Diese Sorte Fanatiker des „Guten“, die selbstgerechten und selbstwichtigen „Wir gegen die“-Ideologen scheinen mir von allen Demagogen die gefährlichsten zu sein.

Faschisierung auf dem Vormarsch: Artikel 5 GG nur noch Makulatur, Regierungskritik wird gnadenlos abgestraft.

Egal ob man die Aussagen und die Formulierungen dieser Rentnerin billigt oder nicht: das noch amtierende Ampelregime unter Olaf dem Vergeßlichen und Robert dem Schwa**Kopf bedient sich bei der Verfolgung abweichender Meinungen und der Kritiker ihres desaströsen Regierungshandelns einer willfährigen Justiz, die mit massiven, wohl abschreckend gedachten Strafen Leute verfolgt, die es wagen, der Obrigkeit zu widersprechen.

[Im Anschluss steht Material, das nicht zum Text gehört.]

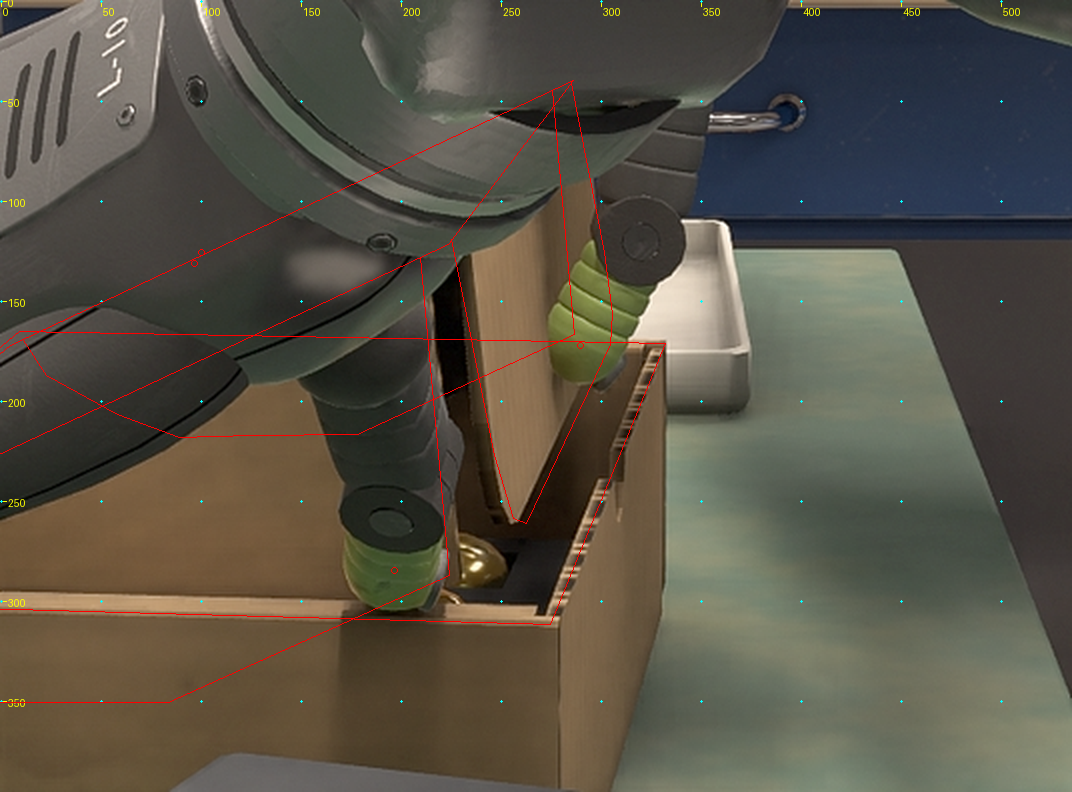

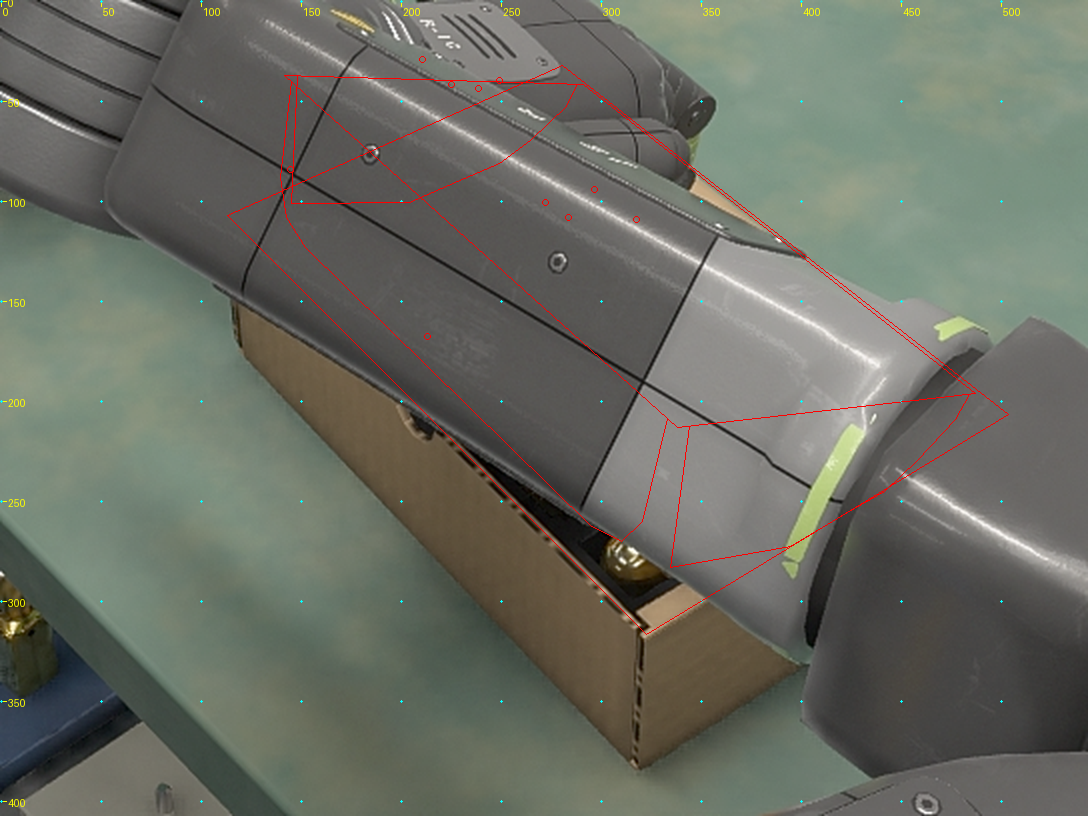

Die nötigen Gesetze hat sich die Regierung selber geschaffen (§§ 130 und 140, „Hassrede“ etc) und eine einsatzbereite Gedankenpolizei von NGOs, KI-Startups und freiwilligen Meldemuschis steht ebenfalls bereit, Dissidenten und unbotmäßig Bürger zu denunzieren.

Wer diese Parteien wählt, soll sich bitte hinterher nicht beschweren, dass er nichts gewusst hat.

Artikel zum Thema, Berliner Zeitung

Facebookaustausch über das Schmuddelkind der deutschen Parteienlandschaft


Ein Freund schreibt:

Ausgrenzung krachend gescheitert!

Der Fall Österreich zeigt, was passiert, wenn eine demokratisch gewählte Partei systematisch ausgeschlossen wird. Die FPÖ wurde über Jahre ignoriert und isoliert. Das Ergebnis: Sie ist die stärkste Kraft im Land und hat das politische System in eine Krise gestürzt. Die versuchte Bildung einer Koalition gegen sie scheiterte, der Kanzler trat zurück, und das Vertrauen in die Politik ist geschwächt.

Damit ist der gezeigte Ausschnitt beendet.